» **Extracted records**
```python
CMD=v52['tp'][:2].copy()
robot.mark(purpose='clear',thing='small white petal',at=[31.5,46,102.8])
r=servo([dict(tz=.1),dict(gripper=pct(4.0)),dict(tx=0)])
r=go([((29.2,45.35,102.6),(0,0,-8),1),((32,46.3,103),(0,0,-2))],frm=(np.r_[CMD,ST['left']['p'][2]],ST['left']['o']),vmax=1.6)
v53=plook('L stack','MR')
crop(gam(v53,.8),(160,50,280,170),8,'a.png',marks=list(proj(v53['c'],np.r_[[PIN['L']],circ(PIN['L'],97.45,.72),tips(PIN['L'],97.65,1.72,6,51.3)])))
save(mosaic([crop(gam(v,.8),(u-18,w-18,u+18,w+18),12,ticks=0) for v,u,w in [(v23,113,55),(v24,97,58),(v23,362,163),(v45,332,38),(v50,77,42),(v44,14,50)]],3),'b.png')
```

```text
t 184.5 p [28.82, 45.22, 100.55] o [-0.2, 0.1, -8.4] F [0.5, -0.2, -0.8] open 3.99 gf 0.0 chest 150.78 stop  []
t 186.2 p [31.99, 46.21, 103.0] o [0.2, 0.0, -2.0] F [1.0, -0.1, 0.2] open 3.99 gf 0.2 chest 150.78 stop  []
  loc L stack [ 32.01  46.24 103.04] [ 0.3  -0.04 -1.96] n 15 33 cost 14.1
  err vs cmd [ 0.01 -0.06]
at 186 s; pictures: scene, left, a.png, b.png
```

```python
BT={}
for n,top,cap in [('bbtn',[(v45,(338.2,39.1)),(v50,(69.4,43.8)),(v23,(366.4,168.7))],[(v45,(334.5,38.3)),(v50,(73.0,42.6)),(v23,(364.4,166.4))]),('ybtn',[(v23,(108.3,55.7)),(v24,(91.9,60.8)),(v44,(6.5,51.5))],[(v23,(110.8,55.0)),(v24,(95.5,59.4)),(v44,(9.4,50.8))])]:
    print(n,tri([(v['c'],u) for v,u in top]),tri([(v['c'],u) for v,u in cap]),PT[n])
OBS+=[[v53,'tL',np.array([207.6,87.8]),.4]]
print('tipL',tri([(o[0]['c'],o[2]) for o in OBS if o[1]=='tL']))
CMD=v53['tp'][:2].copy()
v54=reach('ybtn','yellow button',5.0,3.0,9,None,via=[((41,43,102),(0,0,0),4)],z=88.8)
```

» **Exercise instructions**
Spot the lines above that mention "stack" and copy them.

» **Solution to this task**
v53=plook('L stack','MR')
  loc L stack [ 32.01  46.24 103.04] [ 0.3  -0.04 -1.96] n 15 33 cost 14.1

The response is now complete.